Regression to the mean and predictors of MRI disease activity in RRMS placebo cohorts--is there a place for baseline-to-treatment studies in MS?

Abstract

Background: Gadolinium-enhancing (GD+) lesions and T2 lesions are MRI outcomes for phase-2 treatment trials in relapsing-remitting Multiple Sclerosis (RRMS). Little is known about predictors of lesion development and regression-to-the-mean, which is an important aspect in early baseline-to-treatment trials.

Objectives: To quantify regression-to-the-mean and identify predictors of MRI lesion development in placebo cohorts.

Methods: 21 Phase-2 and Phase-3 trials were identified by a systematic literature research. Random-effects meta-analyses were performed to estimate development of T2 and GD+ after 6 months (phase-2) or 2 years (phase-3). Predictors of lesion development were evaluated with mixed-effect meta-regression.

Results: The mean number of GD+-lesions per scan was similar after 6 months (1.19, 95%CI: 0.87-1.51) and 2 years (1.19, 95%CI: 1.00-1.39). 39% of the patients were without new T2-lesion after 6 month and 19% after 2 years (95%CI: 12-25%). Mean number of baseline GD+-lesions was the best predictor for new lesions after 6 months.
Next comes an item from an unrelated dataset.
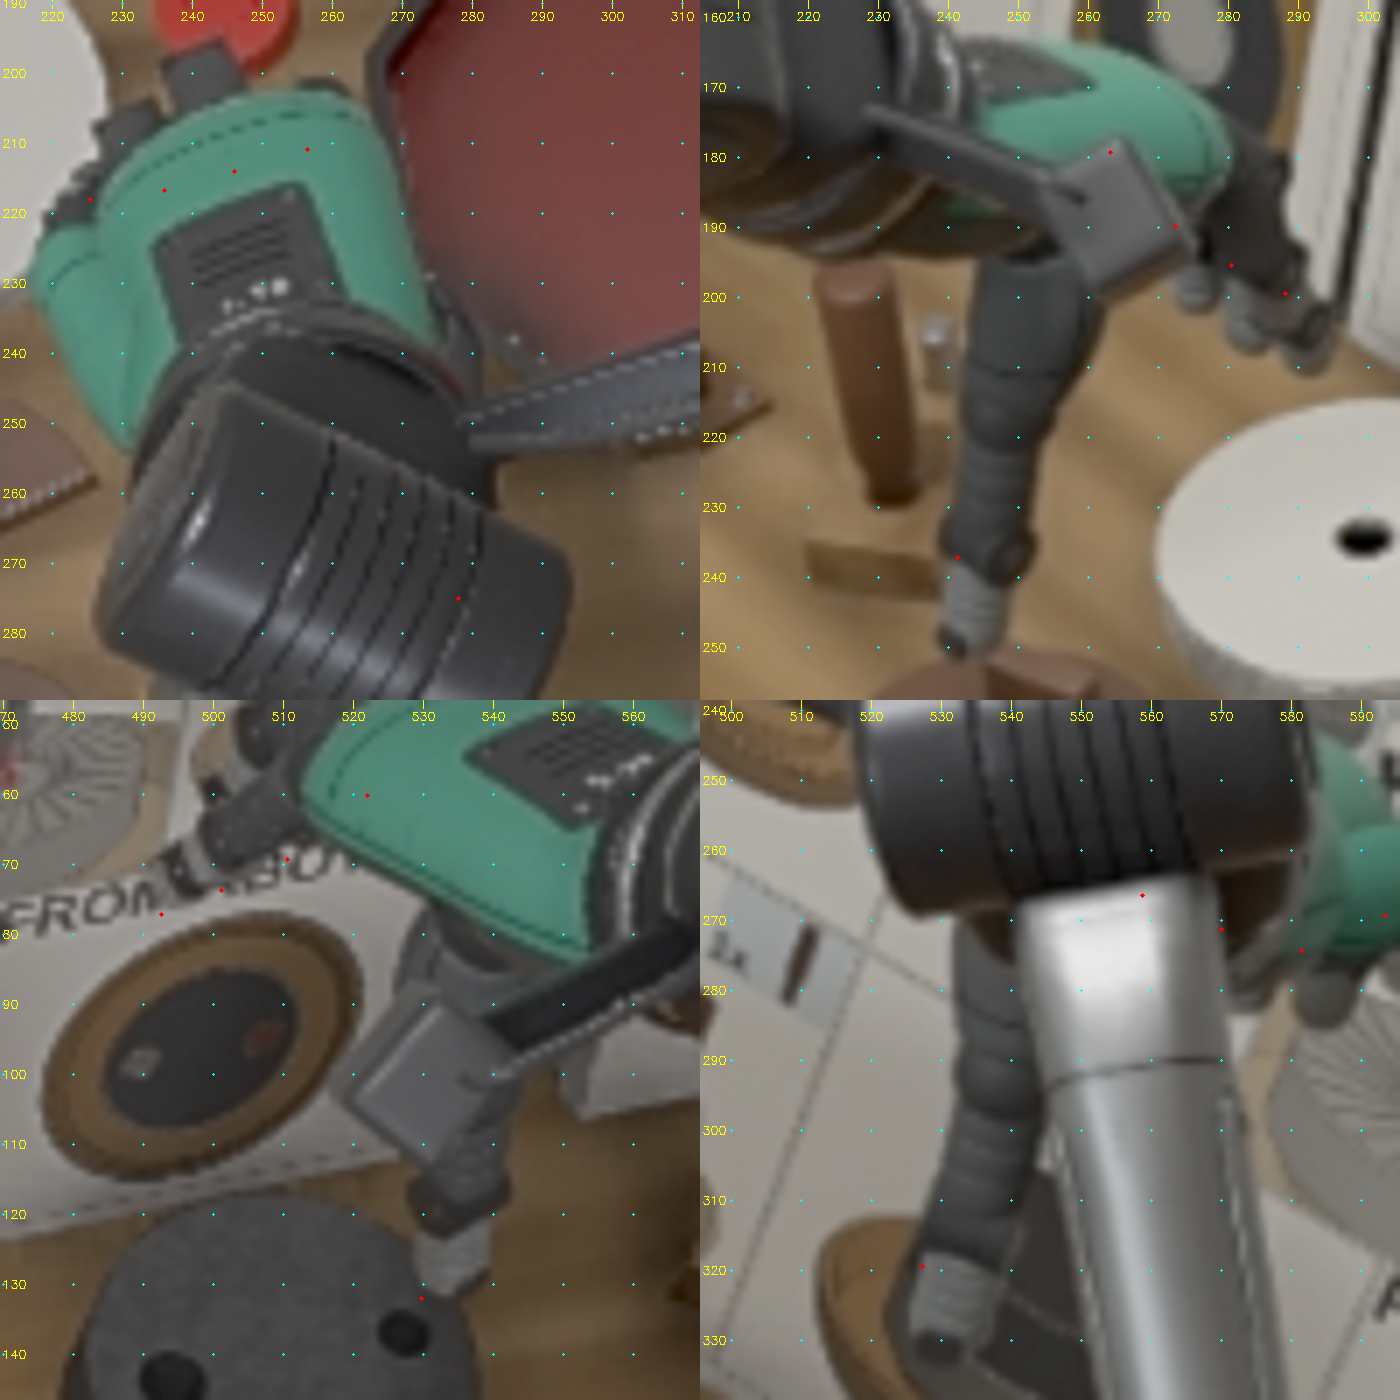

Conclusion: Baseline GD-enhancing lesions predict evolution of Gd- and T2 lesions after 6 months and might be used to control for regression to the mean effects. Overall, proof-of-concept studies with a baseline to treatment design have to face a regression to 1.2 GD+lesions per scan within 6 months.

Figure 1. PRISMA 2009 Flow chart—Study selection for meta-analyses.

According to the PRISMA guidelines [15].

Figure 2. New MRI-lesions in RRMS placebo cohorts.

A: GD+-lesions at of phase 2 and 3 studies at baseline, after 6 months and 2 years. B: New T2 lesions of phase 2 and 3 studies after 6 months and 2 years. Estimates are based on random-effects meta-analyses. RRMS = GD+-lesions at of phase 2 and 3 studies at baseline, after 6 months and 2 years. Estimates are based on random-effects meta-analyses. Relapsing-remitting MS, Bold Line = predicted mean, area = 95% confidence interval, dot size reflects weighting by number of patients.

Figure 3. Forest plots for Mean number of Gd-lesions and new T2 lesions after 6 months and 2 years.

Random-effects meta-analysis with estimated outcome and 95%-confidence interval (brackets) without outliers.

Figure 4. Predicted number and rate of GD+-enhancing lesions and new T2 lesion after 6 months in placebo cohorts of RRMS.

Predicted models based on mixed-effects meta-regression with at least 4 studies. X-axis ranges from 0.5 to 3 mean GD+-lesions per baseline scan, Line = predicted mean outcome after 6 months, area = 95% confidence interval.